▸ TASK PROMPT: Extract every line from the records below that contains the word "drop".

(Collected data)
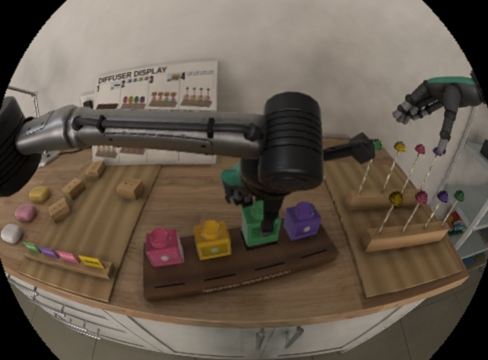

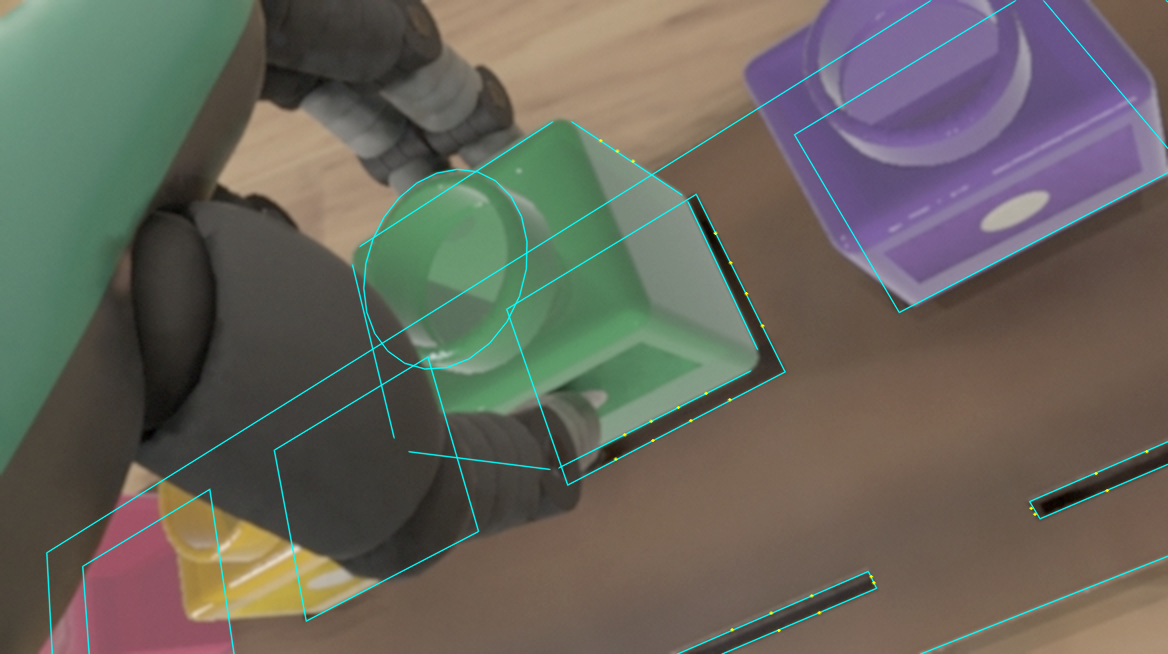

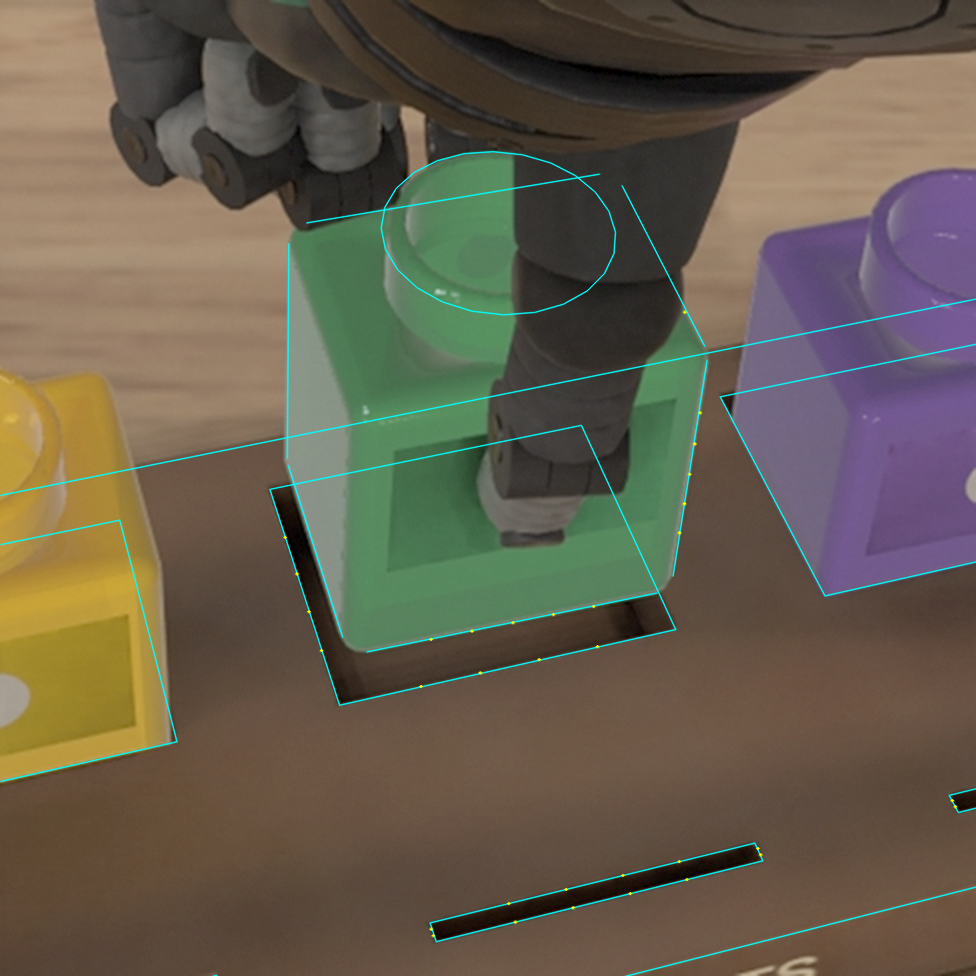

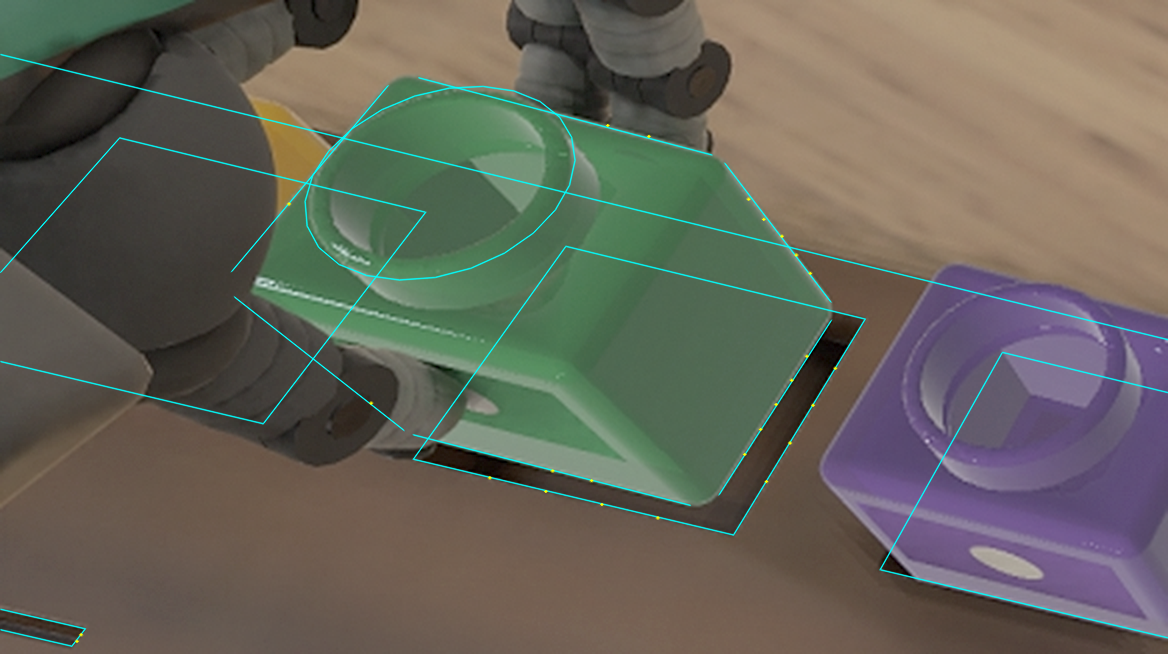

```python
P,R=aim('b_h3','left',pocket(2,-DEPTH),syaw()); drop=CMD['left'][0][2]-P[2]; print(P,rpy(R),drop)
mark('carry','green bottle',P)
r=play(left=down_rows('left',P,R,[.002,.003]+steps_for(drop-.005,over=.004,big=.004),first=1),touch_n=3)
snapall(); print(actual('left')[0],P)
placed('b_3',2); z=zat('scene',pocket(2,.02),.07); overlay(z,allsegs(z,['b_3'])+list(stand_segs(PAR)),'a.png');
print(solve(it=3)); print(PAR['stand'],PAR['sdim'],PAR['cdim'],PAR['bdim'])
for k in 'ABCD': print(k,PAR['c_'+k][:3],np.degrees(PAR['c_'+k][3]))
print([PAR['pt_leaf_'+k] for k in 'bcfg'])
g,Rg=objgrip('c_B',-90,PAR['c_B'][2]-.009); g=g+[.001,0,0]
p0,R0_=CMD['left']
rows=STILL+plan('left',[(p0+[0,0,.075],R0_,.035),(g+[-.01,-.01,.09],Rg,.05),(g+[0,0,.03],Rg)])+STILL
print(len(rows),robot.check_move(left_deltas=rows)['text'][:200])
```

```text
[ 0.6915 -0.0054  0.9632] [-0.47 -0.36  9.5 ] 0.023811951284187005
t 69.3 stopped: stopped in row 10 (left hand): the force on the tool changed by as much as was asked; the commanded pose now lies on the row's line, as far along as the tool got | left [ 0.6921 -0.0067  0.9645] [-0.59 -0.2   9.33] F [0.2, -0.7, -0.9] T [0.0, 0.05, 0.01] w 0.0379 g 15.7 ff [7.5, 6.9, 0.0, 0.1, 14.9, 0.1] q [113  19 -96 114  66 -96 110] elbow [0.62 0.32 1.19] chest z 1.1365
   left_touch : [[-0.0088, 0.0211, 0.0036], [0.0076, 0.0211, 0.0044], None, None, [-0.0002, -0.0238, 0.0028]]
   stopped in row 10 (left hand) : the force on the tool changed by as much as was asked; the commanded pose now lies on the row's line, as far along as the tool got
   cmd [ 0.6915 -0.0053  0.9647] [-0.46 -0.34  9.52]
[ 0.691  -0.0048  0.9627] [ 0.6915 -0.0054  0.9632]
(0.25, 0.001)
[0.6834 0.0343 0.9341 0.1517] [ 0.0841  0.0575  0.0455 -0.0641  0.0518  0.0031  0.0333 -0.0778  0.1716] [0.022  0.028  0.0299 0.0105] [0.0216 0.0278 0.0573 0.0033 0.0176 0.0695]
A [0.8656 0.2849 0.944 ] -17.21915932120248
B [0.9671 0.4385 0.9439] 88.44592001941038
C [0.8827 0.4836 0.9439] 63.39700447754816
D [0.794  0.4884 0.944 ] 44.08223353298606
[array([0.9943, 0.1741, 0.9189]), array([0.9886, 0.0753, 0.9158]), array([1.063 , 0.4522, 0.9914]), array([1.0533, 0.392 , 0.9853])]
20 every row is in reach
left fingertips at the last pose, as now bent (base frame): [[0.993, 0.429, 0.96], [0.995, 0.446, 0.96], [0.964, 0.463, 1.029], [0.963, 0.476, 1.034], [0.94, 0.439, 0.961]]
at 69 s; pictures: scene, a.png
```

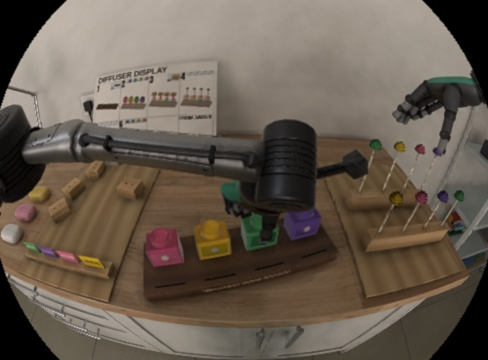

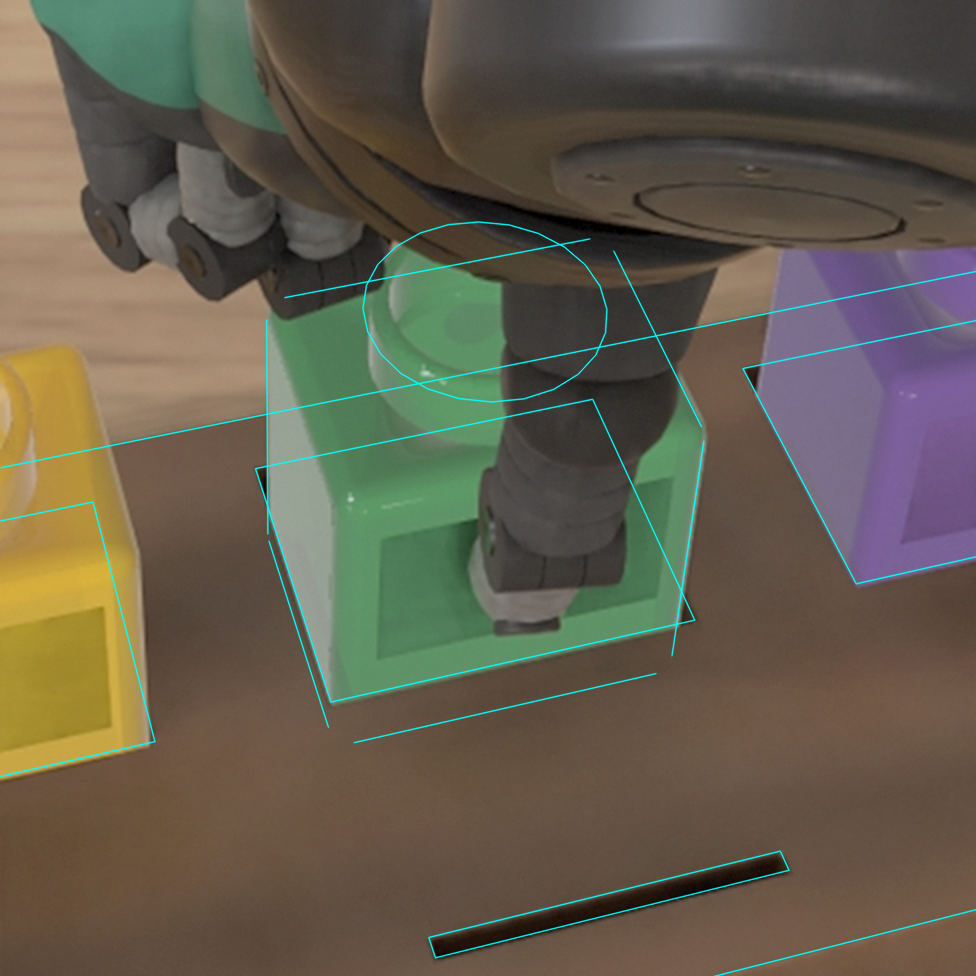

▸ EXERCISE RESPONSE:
P,R=aim('b_h3','left',pocket(2,-DEPTH),syaw()); drop=CMD['left'][0][2]-P[2]; print(P,rpy(R),drop)
r=play(left=down_rows('left',P,R,[.002,.003]+steps_for(drop-.005,over=.004,big=.004),first=1),touch_n=3)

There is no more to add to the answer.